Falta-lhe justamente a função cognitiva da alteridade que lhe permitiria buscar algo como uma crença na transcendência, bem como no conhecimento — uma forma de transcendência —, e, assim, sair do circuito da ignorância com a qual ele se contenta porque, na estreiteza de raciocínio que lhe é própria, as coisas estão bem como estão. Assim é que ele pratica uma grande contradição em nome da verdade. Ele odeia a verdade que finge amar, assim como, no campo religioso, odeia a um Deus que ele não possa explicar. Enquanto, na verdade, entrega-se de corpo e alma à ignorância que, de certo modo, prova a si mesma como a única verdade real. Sem condições de saber que nada sabe, ele se entrega não à verdade, mas à violência em seu nome. Como um desesperado, sem um Deus e quem possa confiar, ele se autodenuncia em sua descrença. O fundamentalista é a prova de que Deus, mesmo que possa existir, não existe."

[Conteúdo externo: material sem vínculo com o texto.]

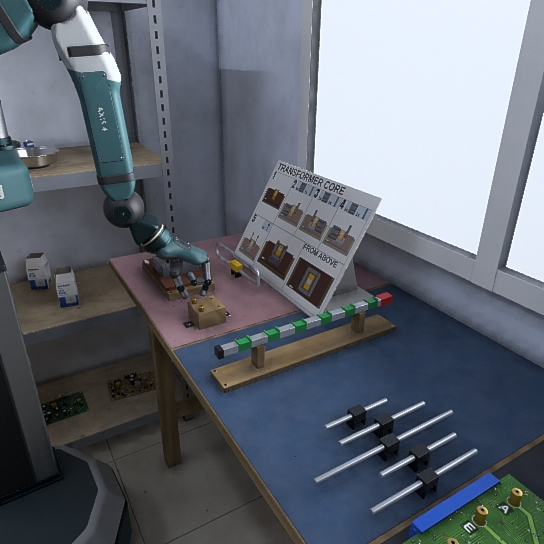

No artigo desta frase a seguir e nos daí em diante, ela começa uma discussão sobre a categoria política da vida. O que me incomoda é o desleixo com que a Tiburi aborda a depressão, fazendo parecer algo puramente social, não biológico, o que pode levar a interpretações erradas sobre essa doença, sem aspas. Tem um texto especificamente onde ela aborda a depressão como questão cultural, mas, se tratando de pessoas não podemos ignorar nenhum dos três pilares humanos: biologia, psicologia e sociologia.
"No cenário político brasileiro, há quem, sendo sensível como Virginia Woolf, pense que seria melhor morrer de vez. Há quem se deprima e pense em se matar. A depressão também é uma categoria política. Em tempos de psiquiatrização da vida cotidiana, a depressão torna-se “doença” para evitar que seu conteúdo político venha à tona."

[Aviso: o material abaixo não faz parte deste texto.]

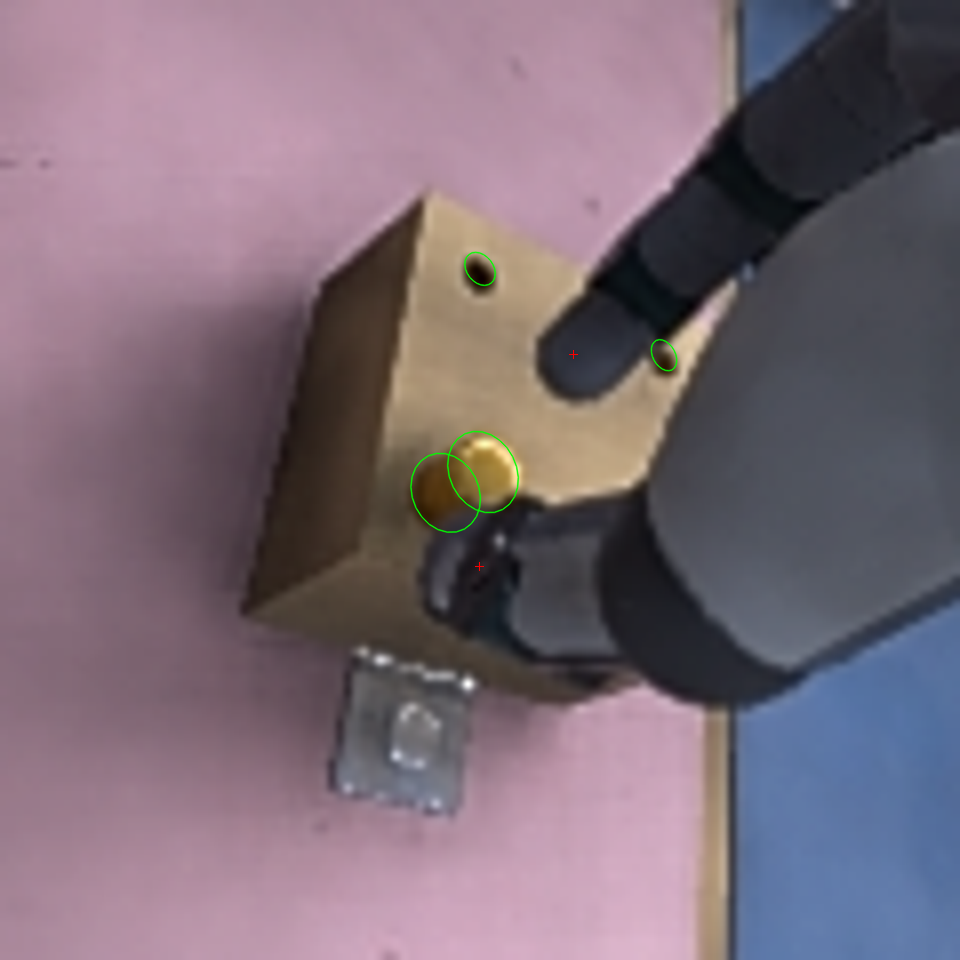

No ensaio da frase a seguir, Deriva, ela usa uma metáfora do ato de lançar uma garrafa ao mar enquanto estamos ilhados para falar sobre a experiência virtual da internet e o diálogo nas relações. Interessante:
"O desespero está no fato de que nenhuma âncora toca o chão e todas nos enganam de que alcançaremos a segurança ou a certeza desejadas. Mas tudo bem, uma ilusão já nos agrada. A metáfora da ilha nos faz saber que, pelo menos, podemos contar com esse pedacinho seguro de chão que significa ficar no mesmo lugar com os desejos controlados, ou “colonizados” pela propaganda que nos leva a consumir. A fantasia do chão firme. Nos completamos como se toda a nossa busca na vida se resolvesse em nós mesmos. É que, na verdade, talvez em nossa época não haja busca realmente. Não nos impressiona pensar que a existência de cada um seja um fim em si mesmo, mas como estamos ilhados, acreditamos que isso vale apenas para nós."